Tuesday, September 3, 2013

Moo


The focus of Hamid Dabashi’s article Masters & Masterpieces of Iranian Cinema hinges upon the idea of the uncanny. In the words of Freud, the uncanny, or Umheimlich, is an “unknown and unfamiliar and yet reveled and uncovered.” (Dabashi, 115) He adapts this concept to Cow and describes “Saedi’s… literary perception of the uncanny, in which the fact and phenomenon of birth and death become interchangeable.” (128) It’s this interchange of opposites that really intrigued me about the essay. So I began to apply this theory to Mehrjui’s film adaptation. Dabashi’s main parallel is between birth and death. The death of Hassan’s cow can be interpreted as a reincarnation of human to animal, much like the theories of Eastern philosophy and religion. I distinctly remember that in the scene when the cow dies there is a jump cut from the face of the cow to a stark white screen, all in silence. This whiteness reminds me of the ‘light at the end of the tunnel’ associated with death.
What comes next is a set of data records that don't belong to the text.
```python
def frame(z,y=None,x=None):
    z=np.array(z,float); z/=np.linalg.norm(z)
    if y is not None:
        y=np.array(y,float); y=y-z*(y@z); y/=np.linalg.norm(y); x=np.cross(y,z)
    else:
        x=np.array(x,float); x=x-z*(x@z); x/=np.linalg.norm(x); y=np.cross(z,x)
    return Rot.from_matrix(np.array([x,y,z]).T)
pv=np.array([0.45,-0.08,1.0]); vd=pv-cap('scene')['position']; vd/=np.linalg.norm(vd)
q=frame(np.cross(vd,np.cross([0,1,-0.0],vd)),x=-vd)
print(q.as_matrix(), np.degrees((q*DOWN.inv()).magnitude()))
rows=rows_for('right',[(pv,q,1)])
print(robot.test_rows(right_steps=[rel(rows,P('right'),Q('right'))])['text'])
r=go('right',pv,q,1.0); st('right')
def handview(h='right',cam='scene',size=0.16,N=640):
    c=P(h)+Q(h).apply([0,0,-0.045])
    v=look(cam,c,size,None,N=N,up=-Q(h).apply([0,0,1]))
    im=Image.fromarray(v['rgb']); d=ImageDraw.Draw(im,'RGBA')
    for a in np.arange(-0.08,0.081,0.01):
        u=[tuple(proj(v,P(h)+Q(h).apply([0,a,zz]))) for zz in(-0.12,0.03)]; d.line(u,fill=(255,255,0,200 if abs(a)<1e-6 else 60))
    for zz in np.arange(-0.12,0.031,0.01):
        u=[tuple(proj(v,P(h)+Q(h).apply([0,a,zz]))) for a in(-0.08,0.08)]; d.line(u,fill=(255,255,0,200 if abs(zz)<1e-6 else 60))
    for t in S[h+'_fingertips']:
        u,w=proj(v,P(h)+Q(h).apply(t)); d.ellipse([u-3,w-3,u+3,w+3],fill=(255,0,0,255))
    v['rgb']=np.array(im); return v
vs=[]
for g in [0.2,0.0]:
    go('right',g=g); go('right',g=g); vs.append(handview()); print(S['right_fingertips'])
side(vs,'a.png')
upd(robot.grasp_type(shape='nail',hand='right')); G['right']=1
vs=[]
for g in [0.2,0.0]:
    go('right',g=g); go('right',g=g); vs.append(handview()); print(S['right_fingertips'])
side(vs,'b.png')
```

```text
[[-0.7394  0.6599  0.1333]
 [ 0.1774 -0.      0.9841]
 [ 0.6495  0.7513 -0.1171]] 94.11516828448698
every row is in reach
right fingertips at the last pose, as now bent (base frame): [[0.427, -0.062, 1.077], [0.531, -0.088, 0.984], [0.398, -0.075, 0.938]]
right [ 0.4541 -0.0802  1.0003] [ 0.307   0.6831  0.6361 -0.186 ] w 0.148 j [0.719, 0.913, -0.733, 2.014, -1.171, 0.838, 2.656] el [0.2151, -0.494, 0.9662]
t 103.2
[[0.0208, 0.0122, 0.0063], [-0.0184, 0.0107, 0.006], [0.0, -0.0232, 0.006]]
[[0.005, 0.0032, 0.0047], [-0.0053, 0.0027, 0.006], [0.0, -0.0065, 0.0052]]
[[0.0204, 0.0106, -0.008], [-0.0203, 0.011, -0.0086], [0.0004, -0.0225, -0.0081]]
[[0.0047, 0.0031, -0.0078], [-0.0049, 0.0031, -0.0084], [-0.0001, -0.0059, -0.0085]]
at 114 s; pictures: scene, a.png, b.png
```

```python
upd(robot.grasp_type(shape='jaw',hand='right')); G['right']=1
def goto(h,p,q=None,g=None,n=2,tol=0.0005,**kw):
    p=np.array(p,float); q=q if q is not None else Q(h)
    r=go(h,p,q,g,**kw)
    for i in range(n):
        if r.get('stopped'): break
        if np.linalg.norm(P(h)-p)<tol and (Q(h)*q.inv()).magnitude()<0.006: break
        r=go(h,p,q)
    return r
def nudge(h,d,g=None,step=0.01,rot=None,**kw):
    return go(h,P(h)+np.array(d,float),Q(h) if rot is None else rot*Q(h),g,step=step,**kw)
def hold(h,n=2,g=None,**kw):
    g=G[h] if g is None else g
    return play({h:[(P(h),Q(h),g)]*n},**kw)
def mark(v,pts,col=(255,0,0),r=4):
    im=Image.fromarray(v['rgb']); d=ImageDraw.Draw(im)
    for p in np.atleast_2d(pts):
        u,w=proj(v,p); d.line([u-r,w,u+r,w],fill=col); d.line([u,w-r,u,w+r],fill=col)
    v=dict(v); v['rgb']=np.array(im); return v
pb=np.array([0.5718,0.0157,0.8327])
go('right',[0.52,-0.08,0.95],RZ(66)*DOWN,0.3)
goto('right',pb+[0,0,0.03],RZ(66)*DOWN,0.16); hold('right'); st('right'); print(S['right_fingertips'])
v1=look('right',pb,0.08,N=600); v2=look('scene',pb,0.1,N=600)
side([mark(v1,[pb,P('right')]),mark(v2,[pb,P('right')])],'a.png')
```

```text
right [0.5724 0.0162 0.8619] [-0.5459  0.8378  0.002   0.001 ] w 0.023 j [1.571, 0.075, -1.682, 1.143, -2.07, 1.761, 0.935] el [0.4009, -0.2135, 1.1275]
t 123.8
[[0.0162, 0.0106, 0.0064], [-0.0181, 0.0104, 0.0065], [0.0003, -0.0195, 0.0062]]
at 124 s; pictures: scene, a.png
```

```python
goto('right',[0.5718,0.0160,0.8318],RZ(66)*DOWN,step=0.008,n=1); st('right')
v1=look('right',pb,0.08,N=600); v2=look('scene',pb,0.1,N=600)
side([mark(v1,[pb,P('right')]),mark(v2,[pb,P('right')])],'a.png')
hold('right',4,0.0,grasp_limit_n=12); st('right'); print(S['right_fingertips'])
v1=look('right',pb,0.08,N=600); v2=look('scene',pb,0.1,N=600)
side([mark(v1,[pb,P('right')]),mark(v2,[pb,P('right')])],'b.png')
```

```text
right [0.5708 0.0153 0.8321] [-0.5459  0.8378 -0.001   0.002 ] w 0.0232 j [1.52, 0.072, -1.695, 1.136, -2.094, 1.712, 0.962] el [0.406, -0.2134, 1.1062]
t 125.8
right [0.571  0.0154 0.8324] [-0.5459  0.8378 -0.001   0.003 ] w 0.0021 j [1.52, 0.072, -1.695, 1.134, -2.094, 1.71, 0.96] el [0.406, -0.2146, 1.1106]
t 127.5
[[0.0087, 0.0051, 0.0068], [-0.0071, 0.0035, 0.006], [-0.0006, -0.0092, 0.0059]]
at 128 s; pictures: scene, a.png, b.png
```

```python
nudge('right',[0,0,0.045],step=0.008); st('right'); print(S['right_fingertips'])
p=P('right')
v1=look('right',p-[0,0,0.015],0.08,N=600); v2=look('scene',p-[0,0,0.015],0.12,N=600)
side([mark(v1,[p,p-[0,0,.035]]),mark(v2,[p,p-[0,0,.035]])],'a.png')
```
A white screen is a device often used in film, signifying both the loss of consciousness in death and the birth of consciousness when a baby is born, for example. Other applications of the uncanny I noticed within the film include parallels between noise and silence, sanity and insanity, and reality and imagination. The silence of the death of the cow seems to scream at the viewer as the rest of the film is filled with sounds of bells, singing and crying. Hassan seems insane when he starts living in the cow pen and eats hay, but compared to the lengths at which the villagers go to cover up the cow’s death and their odd custom of tying up people to the tiny tree in the village square and beating and chasing them, he might be seen as sane. Lastly, this village may seem like an ordinary village, however its existence seems surreal when you identify the discrepancies. It’s in the middle of nowhere, completely isolated with no interactions with other people besides the ‘Bolouris’ whom you only see in darkness so their existence is questionable. It may as well be a dream.